De nombreux scientifiques tentent d’étudier les vertus de la vitamine D dans la lutte contre le covid-19. Mais jusqu’à présent, les scientifiques n’ont pas encore donner de réponses unanimes.
La Vitamine D a toujours fait l’objet d’étude. Ses bienfaits et ses limites pour notre santé restent mitigés.
Qui devrait prendre des suppléments de vitamine D ? Quelles maladies peut-elle prévenir ? Et quel serait le niveau recommandé dans le sang ? Autant de questions qui poussent les experts à faire des études sur la vitamine D.
Les bases de la vitamine D
Les centenaires de la découverte de la vitamine D ont étaient fêtés en 2022. Au début du 20ème siècle, plusieurs médecins et scientifiques de différentes institutions cherchaient la cause du rachitisme et ont observé que la consommation d’huile de foie de morue prévenait et traitait cette maladie osseuse. L’exposition au soleil semblait être efficace.
En 1922, une équipe dirigée par le biochimiste américain Elmer McCollum, a découvert le remède et lui donne le nom de « vitamine D ».
Durant cette époque, de nombreuses vitamines ont étaient découvertes – les lettres A, B et C étaient déjà utilisées.
Des décennies plus tard, avec plus de recherches et de détails sur la structure moléculaire, ont permis de dire que la vitamine D est en fait une hormone.
Actuellement, il y a des scientifiques qui essaient d’imposer le vocable « hormone de la vitamine D », mais le terme « vitamine D » reste très populaire.
Aujourd’hui, il est prouvé que la vitamine D régule la quantité de calcium et de phosphore dans notre corps, ce qui est essentiel à la croissance et au maintien des os, des dents et des muscles. En somme, la vitamine D est très importante pour la santé des os et des muscles.

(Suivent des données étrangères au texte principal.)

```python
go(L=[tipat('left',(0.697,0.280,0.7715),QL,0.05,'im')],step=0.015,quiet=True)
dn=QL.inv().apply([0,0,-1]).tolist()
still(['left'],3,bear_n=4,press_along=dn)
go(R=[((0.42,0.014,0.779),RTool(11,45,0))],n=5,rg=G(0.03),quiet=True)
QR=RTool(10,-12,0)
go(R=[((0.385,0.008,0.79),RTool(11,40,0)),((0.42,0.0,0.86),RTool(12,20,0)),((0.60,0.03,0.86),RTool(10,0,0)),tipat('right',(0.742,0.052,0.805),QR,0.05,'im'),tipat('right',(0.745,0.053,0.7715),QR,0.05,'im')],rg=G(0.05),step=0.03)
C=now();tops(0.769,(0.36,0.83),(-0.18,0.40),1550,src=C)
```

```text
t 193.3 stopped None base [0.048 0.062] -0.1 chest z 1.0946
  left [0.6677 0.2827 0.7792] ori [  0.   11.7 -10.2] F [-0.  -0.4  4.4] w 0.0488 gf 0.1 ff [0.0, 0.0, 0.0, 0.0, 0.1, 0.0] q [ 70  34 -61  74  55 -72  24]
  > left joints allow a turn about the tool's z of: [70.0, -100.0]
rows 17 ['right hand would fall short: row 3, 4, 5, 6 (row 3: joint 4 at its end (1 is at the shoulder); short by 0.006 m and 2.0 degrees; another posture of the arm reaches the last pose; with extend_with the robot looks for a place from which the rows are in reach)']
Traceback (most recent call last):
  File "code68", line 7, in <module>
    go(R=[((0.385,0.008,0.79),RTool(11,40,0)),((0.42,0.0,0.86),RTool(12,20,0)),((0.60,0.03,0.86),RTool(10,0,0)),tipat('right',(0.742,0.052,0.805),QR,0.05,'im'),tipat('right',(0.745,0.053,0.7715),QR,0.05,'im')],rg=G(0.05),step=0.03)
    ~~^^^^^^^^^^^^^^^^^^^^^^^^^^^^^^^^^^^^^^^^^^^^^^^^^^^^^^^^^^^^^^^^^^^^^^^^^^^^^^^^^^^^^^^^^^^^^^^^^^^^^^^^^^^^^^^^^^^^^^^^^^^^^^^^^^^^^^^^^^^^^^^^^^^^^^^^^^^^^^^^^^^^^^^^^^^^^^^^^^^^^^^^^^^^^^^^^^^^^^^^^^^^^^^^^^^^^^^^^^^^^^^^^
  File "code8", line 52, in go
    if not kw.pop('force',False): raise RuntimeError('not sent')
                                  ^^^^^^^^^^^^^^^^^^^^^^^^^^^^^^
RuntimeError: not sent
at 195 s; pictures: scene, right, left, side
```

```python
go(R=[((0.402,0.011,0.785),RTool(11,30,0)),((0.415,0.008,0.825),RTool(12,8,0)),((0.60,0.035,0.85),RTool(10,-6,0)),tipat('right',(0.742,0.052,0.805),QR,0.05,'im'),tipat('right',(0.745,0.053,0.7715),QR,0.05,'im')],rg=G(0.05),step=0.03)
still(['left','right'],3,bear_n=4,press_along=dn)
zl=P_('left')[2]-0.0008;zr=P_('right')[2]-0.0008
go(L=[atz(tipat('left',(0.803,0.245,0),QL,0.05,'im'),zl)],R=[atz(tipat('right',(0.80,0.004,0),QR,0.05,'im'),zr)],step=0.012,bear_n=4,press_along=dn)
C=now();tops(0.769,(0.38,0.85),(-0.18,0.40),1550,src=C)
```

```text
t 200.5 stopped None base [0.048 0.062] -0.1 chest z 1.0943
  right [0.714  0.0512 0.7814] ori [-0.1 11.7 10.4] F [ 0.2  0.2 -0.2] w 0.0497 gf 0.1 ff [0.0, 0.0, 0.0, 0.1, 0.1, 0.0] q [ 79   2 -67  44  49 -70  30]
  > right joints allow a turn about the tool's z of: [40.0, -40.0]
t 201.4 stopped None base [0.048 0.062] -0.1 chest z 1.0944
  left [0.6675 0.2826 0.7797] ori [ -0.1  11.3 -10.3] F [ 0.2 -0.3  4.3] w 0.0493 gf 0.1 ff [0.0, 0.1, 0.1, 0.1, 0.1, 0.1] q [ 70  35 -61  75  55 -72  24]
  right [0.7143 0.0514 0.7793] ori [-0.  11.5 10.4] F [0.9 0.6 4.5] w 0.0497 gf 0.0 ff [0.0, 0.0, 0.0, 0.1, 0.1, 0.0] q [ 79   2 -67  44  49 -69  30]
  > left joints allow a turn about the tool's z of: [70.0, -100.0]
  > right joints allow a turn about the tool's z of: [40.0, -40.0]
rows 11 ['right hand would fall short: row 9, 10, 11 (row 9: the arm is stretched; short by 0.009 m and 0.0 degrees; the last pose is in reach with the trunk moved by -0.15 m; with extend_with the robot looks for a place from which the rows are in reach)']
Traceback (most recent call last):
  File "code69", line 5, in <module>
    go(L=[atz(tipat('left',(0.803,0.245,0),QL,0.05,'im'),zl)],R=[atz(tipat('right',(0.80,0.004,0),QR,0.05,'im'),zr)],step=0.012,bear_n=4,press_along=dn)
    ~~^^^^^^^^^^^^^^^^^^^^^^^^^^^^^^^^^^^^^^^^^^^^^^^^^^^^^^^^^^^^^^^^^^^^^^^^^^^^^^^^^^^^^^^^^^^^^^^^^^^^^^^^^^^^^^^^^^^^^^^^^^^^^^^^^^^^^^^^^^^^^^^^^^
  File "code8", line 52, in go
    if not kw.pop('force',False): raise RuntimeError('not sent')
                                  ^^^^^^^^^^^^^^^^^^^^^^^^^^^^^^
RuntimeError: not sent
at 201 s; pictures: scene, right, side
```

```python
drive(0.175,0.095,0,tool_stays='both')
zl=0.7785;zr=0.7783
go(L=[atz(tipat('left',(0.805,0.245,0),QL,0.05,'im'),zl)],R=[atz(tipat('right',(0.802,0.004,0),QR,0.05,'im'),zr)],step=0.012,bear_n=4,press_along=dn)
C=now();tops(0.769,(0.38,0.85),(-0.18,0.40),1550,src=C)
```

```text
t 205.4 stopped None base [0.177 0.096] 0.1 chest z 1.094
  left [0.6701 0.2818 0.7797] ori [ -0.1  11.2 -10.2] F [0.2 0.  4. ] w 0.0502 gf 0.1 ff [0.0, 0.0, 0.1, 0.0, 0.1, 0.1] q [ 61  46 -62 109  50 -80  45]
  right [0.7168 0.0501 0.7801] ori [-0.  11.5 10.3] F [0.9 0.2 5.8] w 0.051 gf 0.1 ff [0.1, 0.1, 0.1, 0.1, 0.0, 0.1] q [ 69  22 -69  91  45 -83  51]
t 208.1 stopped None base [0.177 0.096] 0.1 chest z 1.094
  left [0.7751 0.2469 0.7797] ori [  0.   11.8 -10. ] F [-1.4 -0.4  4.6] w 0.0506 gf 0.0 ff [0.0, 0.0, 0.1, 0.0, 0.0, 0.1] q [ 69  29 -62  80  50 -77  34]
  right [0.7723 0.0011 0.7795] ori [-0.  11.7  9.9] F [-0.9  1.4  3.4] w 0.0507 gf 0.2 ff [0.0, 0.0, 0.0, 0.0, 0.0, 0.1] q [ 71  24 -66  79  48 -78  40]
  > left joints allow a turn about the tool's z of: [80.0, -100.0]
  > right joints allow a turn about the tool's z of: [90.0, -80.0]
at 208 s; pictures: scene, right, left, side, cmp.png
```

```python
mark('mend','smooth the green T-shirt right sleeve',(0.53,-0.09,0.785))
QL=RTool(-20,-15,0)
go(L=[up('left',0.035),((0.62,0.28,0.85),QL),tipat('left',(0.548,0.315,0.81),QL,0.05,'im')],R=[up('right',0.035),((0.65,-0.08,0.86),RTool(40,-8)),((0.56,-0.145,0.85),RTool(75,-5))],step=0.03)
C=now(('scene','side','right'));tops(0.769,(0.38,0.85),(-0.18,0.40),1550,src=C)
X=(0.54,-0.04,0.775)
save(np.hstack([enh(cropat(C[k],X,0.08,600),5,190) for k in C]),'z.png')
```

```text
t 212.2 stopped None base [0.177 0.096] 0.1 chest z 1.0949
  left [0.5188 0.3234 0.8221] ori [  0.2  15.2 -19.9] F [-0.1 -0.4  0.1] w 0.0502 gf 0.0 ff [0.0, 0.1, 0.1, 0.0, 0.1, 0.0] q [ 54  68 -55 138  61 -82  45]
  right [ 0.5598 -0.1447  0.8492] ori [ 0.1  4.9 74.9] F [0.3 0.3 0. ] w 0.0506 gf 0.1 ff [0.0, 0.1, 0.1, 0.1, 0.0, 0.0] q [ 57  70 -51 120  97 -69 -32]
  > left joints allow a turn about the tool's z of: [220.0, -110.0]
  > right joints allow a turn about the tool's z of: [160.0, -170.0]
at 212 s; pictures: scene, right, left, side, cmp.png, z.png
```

Nous savons également que nous pouvons obtenir de la vitamine D à partir de l’exposition au soleil, par l’alimentation et la supplémentation.
L’endocrinologue Marise Lazaretti-Castro, professeur à l’Université fédérale de São Paulo (Unifesp), affirmé que c’est une idée reçue de penser que les effets de la nourriture et de la supplémentation se feront ressentir que s’il y a exposition au soleil.
« C’est faux de dire que vous devez prendre un bain de soleil même si vous prenez de la vitamine. Le soleil, produit de la vitamine D. Si vous en prenez par le biais d’aliments ou de suppléments, vous n’avez pas besoin de vous exposez au soleil», explique Lazaretti-Castro.
Castro et la nutritionniste Marcela Mendes, également interviewée par BBC News Brasil révèlent qu’en vérité l’apport nécessaire en vitamine D ne peut pas être comblé par les aliments. Des scientifiques brésiliens confortent cette thèse.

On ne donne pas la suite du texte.